De son côté, la Banque mondiale (BM) a estimé que le pays se montre plus résistant que prévu quant à la crise de blé qui touche le monde actuellement. L’Algérie dispose d’un stock suffisant de blé d’ici la fin du mois d’août 2022, ce qui lui permettra d’éviter une éventuelle baisse de production et d’offre sur un marché très demandeur.
Réguler les prix et soutenir, indirectement, le pouvoir d’achat des Algériens qui bénéficie déjà d’une protection quasi-totale des autorités.
Ces dernières ont dû maintenir leur politique de rigueur budgétaire pour soutenir les ménages, mais aussi les entreprises publiques sauvées par l’Etat qui veulent éviter, désormais d’éventuelles conséquences sur l’équilibres macro et micro-économiques.
Un défi difficile à relever en raison de la conjoncture internationale actuelle qui effraie les investisseurs manifestant une certaine aversion sur le risque financier.
L’instabilité des marchés financiers et celui des matières premières dissuadent les investisseurs d’investir dans d’autres pays bien que l’environnement actuel semble assez favorable pour investir en Algérie qui vient d’abroger la règle 51/49% régissant l’investissement étranger et d’assouplir certaines règles financières et fiscales au profit des investisseurs locaux.
L’Etat a même facilité l’accès au crédit bancaire pour les investisseurs et les jeunes entrepreneurs à des taux d’intérêt raisonnables.
La Banque d’Algérie œuvre pour faciliter l’accès au crédit et à lutter contre la crise de liquidité.
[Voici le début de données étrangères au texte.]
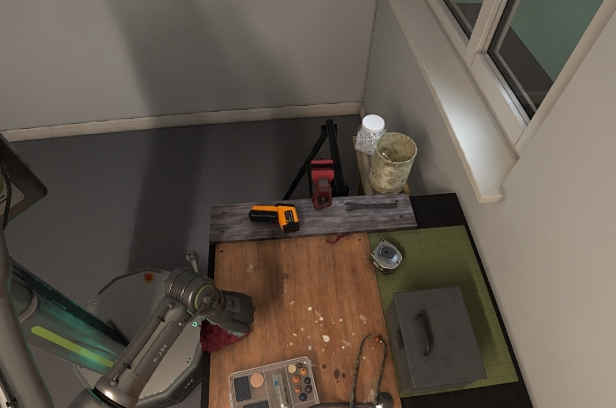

Elle a affecté 2.100 milliards de dinars pour refinancer les banques commerciales, ce qui lui a permis d’améliorer, entre autre, la liquidité bancaire qui a enregistré une hausse à 1.500 milliards de dinars à la date du 6 mars courant, selon le Gouverneur de la Banque d’Algérie, Rostom Fadli.
Par ailleurs, beaucoup reste à faire pour se remettre définitivement de l’impact initial de la pandémie et de la crise pétrolière, mais aussi des conséquences indirectes de la guerre en Ukraine.
Les autorités doivent aussi mesurer l’impact de la décision d’interdiction d’exporter les produits de large consommation sur les producteurs, également exportateurs.
Cette interdiction touche également sévèrement les pays importateurs à l’instar du Liban qui importe le sucre de l’Algérie.